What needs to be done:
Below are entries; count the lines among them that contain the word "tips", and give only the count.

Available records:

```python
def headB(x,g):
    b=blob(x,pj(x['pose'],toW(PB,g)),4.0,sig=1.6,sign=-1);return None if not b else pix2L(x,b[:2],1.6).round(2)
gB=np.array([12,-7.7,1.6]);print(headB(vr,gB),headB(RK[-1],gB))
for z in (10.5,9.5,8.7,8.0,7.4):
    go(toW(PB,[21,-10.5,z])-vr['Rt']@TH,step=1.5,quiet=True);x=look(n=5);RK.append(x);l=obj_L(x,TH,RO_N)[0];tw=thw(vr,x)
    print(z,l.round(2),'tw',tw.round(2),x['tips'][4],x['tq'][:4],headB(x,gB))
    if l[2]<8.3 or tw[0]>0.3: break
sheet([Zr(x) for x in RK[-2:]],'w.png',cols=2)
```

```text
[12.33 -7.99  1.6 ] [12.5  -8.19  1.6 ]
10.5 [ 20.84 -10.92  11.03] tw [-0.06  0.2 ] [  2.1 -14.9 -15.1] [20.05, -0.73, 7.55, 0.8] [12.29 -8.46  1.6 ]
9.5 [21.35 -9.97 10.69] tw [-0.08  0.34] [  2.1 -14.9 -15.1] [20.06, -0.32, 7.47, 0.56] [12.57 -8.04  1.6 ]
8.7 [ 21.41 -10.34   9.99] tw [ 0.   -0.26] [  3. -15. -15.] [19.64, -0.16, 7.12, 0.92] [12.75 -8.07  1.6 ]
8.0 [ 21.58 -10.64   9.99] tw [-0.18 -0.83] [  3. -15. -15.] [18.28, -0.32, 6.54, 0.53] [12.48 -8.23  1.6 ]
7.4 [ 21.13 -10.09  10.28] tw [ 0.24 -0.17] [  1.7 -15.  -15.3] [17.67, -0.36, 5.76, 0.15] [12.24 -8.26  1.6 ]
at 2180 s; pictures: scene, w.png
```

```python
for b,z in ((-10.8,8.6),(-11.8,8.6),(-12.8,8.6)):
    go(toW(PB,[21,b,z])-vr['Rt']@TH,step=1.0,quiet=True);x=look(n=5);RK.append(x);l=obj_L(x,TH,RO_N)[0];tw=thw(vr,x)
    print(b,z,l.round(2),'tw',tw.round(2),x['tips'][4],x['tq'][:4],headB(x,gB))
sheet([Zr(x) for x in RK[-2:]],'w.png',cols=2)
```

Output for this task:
2